Strong interest as buyers line up for Westpac car loan portfolio
Westpac’s plans to sell its $11bn car loans and dealer finance portfolio through Morgan Stanley appears to be drawing a large crowd, with 36 parties understood to have signed nondisclosure agreements to enter the data room.
Among them are Cerberus, Affinity Equity Partners and TPG Capital in partnership with Liberty Financial — the business it looked at buying an interest in around 2019.
The division writes about $5bn annually, and a sale is thought to be well timed to coincide with the boost in car sales numbers following the global pandemic.
Which party lands the mandate to sell Westpac’s BT Wealth Management platform is also generating great interest in investment banking circles.
So far, the thinking has been that Goldman Sachs is on the ticket, but now some are questioning whether Barrenjoey Capital and former UBS Australia boss Matthew Grounds are about to surface close to the action.

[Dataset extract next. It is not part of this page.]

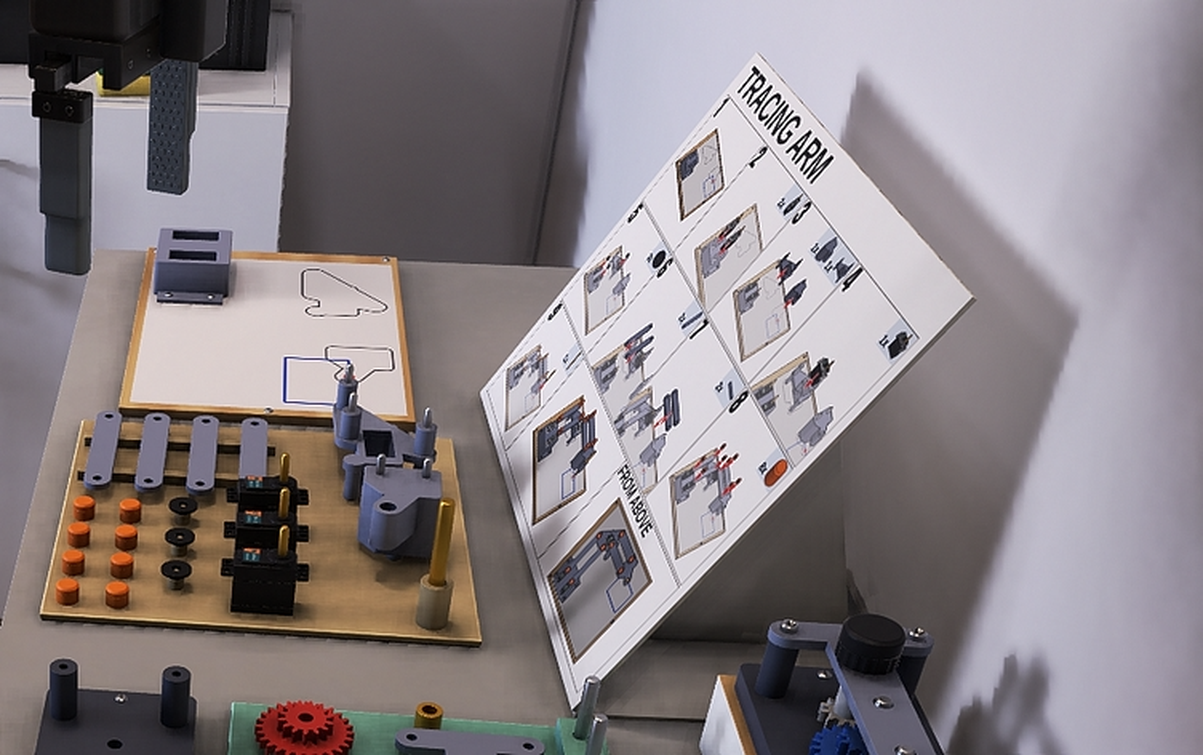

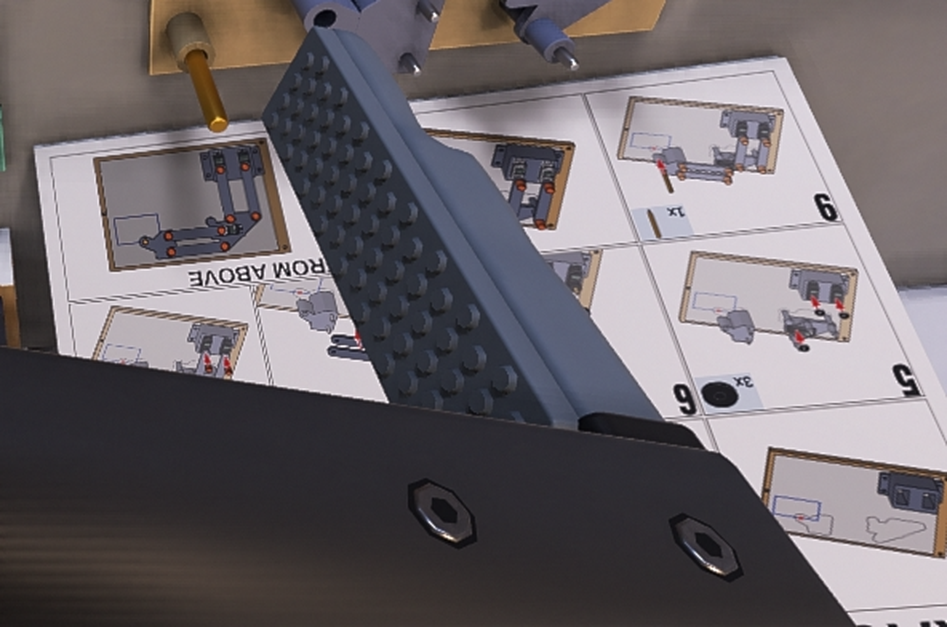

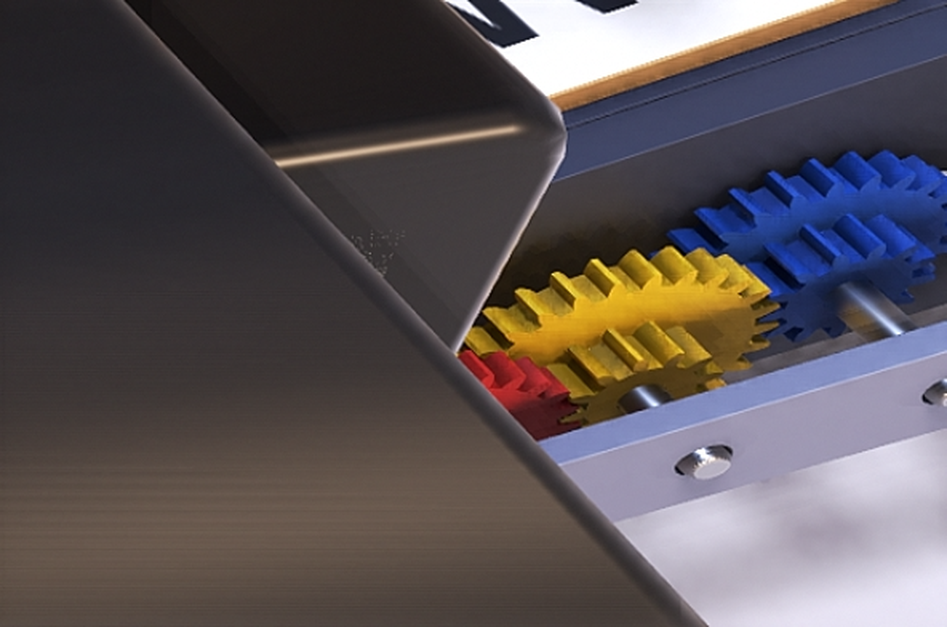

Barrenjoey is believed to be focusing on winning mandates after its well-flagged assault on the analyst ranks within UBS last week.
Some think it is in pole position to land a role.
Some suspect that Matthew Grounds, representing not-for-profit advisory shop Adara Partners, could also be in the picture.
Mr Grounds was always expected to be involved in launching the new Barrenjoey venture, along with former top UBS deal makers Guy Fowler, Chris Williams and Matt Hanning, but a non-compete agreement has prevented him from doing so.
However, the understanding is that it is expected to end in April.
Mr Grounds is known to have a strong relationship with Westpac chief executive Peter King that dates back some time.
Barrenjoey’s financial institutions group’s investment banking head is led by former JPMorgan banker Anthony Brasher.
Westpac last year started moving forward on plans to sell more than $4bn worth of non-core wealth assets as the bank focuses on mainstream banking and returns funds to its core operations in the challenging COVID-19 environment.
Westpac, with its Panorama wealth management platform, is the largest platform provider in Australia. It has a 19 per cent market share and started a price war in 2018 by lowering its platform pricing.